A member of the black caucus had asked Hutchinson two days before what would happen if legislators voted for the bill with the line doing away with the program--only because Asa had solemnly vowed to veto the line and then defend their action publicly--and then Asa died between the time of the vote and the transmission to his office.

The governor chose not to take a chance on getting run over by a truck on the way home.

Lt. Gov. Tim Griffin said it was silly to ask him what he'd do if Asa bought the farm. So I told him that, of course, he didn't want to take a stand for expansion unless absolutely necessary, but that, if he suddenly became governor with the issue pending, he'd no doubt honor Hutchinson's clear intent and veto the line.

"You're putting a lot of words in my mouth there," he said.

Well, yeah.

It's blessedly moot. Asa's not a bad governor, even considering the numb-skulled move of ousting Baker Kurrus as Little Rock school superintendent.

Griffin? That's another question altogether. He's one of those guys always on the phone, confronting something surely important requiring his expert attention. I believe him to be the most self-important lieutenant governor I have seen in many years of walking past that closet of a pointless office.

There are all sorts of rumors in the Capitol about the identity of the person conceiving of the veto scheme. I've spread a couple myself.

There probably was a coincidental meeting of minds. But I'm sure Asa is telling the truth when he says he was pondering his predicament about three weeks ago when the idea occurred to him and he Googled "line-item veto."

You see, it ran through his head that, if he couldn't break the obstruction of 10 senators, the way to take out the expansion money that already was in the vast medical service appropriation bill would be with a line of what's called "special language." And then he thought--wait, don't I have constitutional authority to veto a line in a bill?

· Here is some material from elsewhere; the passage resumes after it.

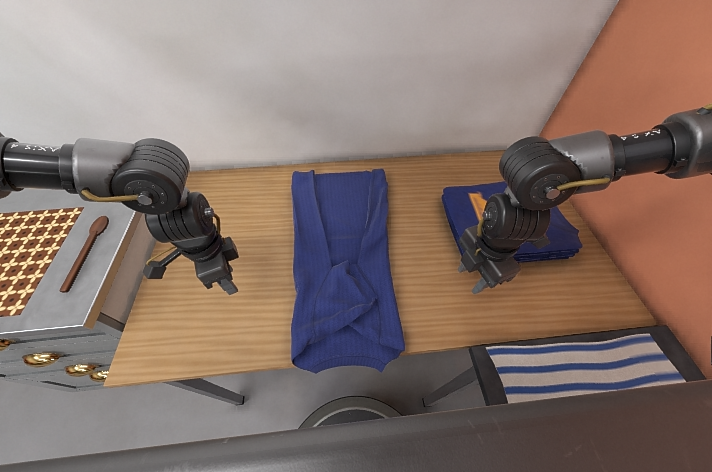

Democrats are still wary that Hutchinson made some horrible deal with two of the obstructionists to get them to vote openly for a charade. A "bathroom bill," perhaps, meaning one of those primitive and pointless Southernisms to address a non-problem about men taking over little girls' public restrooms.

Hutchinson told me he made no deal whatever.

But, trust me, deal or no, we're going to get a "bathroom bill" proposed no later than the next regular session in January.

An idea that bad will never be ignored in a Legislature infested with Rapert and Ballinger and that grandstanding ilk.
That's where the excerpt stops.